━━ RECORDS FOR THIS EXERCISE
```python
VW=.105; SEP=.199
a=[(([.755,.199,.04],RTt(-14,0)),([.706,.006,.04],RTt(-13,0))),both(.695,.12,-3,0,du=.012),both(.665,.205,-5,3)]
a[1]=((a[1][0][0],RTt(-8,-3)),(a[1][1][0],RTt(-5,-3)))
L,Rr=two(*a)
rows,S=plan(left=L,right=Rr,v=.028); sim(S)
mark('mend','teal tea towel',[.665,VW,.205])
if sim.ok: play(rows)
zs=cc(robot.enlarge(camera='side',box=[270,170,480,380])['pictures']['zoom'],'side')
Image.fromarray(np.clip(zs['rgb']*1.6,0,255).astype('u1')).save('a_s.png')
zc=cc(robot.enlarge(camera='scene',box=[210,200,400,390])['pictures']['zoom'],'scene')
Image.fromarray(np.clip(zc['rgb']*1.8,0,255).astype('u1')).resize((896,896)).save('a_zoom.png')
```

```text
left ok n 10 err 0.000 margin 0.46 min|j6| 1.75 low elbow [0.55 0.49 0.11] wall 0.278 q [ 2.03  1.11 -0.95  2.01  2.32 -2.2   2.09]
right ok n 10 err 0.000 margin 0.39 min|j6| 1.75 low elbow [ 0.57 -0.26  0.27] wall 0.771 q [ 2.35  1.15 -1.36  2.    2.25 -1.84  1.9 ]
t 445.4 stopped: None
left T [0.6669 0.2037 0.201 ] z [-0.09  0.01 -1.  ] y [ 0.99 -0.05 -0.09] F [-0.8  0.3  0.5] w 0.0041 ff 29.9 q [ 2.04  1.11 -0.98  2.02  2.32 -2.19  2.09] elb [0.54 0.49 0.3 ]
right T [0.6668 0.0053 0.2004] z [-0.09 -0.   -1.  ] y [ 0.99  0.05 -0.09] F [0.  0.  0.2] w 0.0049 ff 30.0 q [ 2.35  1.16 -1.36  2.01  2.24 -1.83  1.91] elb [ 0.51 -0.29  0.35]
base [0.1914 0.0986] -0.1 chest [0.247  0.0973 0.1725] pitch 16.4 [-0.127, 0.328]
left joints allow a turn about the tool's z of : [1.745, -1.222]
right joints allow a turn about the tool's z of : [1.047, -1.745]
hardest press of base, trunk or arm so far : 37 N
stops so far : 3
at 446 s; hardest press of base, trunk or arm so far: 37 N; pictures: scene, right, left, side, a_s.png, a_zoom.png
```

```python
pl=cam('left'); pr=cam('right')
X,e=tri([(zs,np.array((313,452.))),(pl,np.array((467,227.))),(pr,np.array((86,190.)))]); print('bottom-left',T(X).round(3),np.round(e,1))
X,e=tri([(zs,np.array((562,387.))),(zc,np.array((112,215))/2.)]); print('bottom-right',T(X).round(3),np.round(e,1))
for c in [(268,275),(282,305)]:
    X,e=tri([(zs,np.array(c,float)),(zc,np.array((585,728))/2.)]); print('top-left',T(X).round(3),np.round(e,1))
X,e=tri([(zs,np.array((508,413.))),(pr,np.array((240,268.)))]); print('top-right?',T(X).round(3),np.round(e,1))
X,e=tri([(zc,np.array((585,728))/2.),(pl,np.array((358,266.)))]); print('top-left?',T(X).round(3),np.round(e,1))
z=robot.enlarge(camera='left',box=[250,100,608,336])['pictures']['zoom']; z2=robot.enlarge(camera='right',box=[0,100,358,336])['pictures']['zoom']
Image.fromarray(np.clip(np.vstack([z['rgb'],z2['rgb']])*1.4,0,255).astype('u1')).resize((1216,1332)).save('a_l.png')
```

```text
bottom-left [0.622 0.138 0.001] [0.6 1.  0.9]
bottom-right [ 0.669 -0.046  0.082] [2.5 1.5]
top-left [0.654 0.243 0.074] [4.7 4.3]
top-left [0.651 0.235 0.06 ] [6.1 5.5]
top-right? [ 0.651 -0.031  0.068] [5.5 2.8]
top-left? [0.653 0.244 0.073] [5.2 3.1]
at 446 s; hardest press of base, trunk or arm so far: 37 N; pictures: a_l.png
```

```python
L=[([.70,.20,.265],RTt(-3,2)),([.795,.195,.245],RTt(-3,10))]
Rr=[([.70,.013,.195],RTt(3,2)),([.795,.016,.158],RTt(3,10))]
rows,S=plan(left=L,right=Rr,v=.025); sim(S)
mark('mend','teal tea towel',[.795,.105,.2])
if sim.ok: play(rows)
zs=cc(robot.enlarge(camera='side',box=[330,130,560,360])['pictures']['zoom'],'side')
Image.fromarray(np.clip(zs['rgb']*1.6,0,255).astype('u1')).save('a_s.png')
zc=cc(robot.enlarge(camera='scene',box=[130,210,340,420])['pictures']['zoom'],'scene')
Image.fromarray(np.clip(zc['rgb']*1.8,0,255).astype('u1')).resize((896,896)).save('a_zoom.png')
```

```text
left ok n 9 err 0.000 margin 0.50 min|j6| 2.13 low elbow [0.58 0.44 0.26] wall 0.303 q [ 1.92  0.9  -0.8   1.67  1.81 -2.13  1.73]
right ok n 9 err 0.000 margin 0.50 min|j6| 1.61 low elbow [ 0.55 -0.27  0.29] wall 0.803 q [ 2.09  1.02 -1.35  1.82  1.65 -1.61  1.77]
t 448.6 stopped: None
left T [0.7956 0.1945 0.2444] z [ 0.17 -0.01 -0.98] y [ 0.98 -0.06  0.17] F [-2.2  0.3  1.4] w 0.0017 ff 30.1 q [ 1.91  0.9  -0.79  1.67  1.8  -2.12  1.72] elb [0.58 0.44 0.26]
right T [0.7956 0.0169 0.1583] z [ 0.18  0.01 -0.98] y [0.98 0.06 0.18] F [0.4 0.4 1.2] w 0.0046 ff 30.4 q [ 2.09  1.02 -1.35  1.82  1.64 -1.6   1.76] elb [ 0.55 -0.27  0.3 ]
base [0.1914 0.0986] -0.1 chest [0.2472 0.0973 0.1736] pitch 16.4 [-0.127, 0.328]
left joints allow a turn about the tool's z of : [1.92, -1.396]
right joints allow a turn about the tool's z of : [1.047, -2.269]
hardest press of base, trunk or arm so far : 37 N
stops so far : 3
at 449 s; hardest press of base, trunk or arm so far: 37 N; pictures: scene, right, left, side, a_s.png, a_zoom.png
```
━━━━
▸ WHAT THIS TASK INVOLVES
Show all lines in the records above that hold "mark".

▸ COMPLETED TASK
mark('mend','teal tea towel',[.665,VW,.205])
mark('mend','teal tea towel',[.795,.105,.2])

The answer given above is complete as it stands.